- Directed by: R. S. Raja
- Produced by: P. C. K. Sakthivel
- Starring: Premgi Advaitha
- Cinematography: R. S. Selva
- Edited by: Suresh Urs
- Music by: Premgi Amaren
- Production company: Dream Zone Movies
- Release date: 11 September 2015;
- Country: India
- Language: Tamil

= Maanga (film) =

Maanga is a 2015 Indian Tamil language science fiction comedy film directed by debutant R. S. Raja and produced by P. C. K. Sakthivel. The film features Premgi Amaren and Advaitha in the lead roles, while Leema Babu, Ilavarasu, Manobala, Srinivasan, and Rekha appear in supporting roles.
The music was composed by Premgi with cinematography by R. S. Selva and editing by Suresh Urs. The film was released on 11 September 2015.

==Production==
The film was launched at an event in Chennai in March 2013, with Premgi Amaren reported to play a dual role in the film apart from composing the film's songs. He revealed it would be the first film which would feature him as the sole lead actor after previous ventures including 2010 Bhagyaraj had failed to be completed. Filming began later that month with Thambi Ramaiah and Manobala filming scenes in Chennai. Advaitha was selected to play the film's heroine while Leema Babu will also play a role.

== Soundtrack==

The soundtrack was composed by Premgi Amaren.
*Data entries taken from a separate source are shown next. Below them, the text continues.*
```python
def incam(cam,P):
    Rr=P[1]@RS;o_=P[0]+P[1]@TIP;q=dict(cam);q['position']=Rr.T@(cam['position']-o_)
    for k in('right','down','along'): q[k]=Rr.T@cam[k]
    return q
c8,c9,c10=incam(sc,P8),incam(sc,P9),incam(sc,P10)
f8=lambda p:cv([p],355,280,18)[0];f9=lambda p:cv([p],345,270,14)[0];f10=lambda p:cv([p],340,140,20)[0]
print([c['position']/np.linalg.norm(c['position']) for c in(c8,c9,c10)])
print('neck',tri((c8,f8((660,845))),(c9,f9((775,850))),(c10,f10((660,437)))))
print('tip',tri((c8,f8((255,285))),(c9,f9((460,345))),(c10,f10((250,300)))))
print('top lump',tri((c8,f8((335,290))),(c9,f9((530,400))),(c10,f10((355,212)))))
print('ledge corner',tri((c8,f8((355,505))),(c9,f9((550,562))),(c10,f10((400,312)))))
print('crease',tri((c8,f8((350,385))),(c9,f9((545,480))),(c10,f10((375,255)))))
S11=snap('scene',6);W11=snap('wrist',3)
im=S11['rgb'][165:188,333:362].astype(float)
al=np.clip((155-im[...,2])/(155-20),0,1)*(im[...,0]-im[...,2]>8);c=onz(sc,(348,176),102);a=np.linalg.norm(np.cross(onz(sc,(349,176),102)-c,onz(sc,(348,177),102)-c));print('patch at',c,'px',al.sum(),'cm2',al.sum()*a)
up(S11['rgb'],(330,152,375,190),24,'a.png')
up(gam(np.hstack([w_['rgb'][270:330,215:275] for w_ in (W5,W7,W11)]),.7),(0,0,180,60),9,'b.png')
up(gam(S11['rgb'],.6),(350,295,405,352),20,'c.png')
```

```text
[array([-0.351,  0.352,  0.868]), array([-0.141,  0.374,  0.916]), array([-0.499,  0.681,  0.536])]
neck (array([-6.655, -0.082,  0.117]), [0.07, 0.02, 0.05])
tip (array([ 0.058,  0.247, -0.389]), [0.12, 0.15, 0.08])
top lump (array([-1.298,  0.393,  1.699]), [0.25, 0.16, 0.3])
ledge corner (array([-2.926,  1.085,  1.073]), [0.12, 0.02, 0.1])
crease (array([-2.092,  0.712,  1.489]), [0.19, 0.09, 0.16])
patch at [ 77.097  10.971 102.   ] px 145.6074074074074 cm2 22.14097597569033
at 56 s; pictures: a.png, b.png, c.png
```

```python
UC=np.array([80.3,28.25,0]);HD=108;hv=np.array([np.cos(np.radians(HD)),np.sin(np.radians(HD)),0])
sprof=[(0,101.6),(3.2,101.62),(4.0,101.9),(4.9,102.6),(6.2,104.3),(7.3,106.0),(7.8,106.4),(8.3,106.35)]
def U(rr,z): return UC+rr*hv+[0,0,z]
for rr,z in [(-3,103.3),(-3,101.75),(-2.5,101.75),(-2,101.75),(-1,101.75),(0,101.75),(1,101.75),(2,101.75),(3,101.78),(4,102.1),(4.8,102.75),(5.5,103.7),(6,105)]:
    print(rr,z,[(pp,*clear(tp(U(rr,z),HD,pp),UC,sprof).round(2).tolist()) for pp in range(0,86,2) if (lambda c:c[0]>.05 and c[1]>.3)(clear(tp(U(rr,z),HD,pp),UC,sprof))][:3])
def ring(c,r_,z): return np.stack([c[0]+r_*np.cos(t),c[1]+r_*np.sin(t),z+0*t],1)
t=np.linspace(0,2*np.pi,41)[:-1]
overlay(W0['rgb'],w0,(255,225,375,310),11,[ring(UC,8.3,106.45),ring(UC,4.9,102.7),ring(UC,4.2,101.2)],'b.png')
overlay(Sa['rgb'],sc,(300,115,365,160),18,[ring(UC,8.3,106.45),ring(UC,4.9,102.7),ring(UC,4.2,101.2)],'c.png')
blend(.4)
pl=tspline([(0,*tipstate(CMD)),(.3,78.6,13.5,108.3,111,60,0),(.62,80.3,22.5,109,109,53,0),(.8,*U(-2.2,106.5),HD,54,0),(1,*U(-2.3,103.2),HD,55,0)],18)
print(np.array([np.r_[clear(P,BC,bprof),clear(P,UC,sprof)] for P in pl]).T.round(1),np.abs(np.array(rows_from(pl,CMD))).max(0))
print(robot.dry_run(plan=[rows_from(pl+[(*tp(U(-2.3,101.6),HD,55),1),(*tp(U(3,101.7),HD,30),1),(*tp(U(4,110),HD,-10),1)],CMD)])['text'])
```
The audio was released on 1 April 2015.

Track-List
| No. | Title | Lyrics | Singer(s) | Length |
|---|---|---|---|---|
| 1. | "Genius Maanga" | Snehan | Ranjith | 4:24 |
| 2. | "Vedakozhi" | Snehan | Naveen Madhav, Saindhavi | 4:34 |
| 3. | "Anjathey" | Acharya | Hemambika | 1:39 |
| 4. | "Appankitta" | Snehan | Premgi Amaren | 3:33 |
| 5. | "Kanne" | Thanjai N. Ramaiah Dass | Premgi Amaren, Hemambika | 2:40 |
| 6. | "Sriranjini" | Gangai Amaran | Premgi Amaren, Ramya NSK, T. L. Maharajan, Hemambika | 4:10 |
| Total length: |  |  |  | 21:00 |

==Critical reception==
Indiaglitz wrote "Debutante director R.S. Raja has tried to present "Maanga" as a film with loads of fun and horror elements though the film cannot be fixed under the "Horror-comedy" genre. The film also apparently aims to be considered as a science fiction but everything related to the scientific invention of the lead character is presented in a funny way. So one could not be clear whether the intention of such scenes was dealing with science or making us laugh". The Times of India wrote "The film feels like a hodgepodge of movie references, bad science, and lazily written jokes put together in a manner that is hardly competent".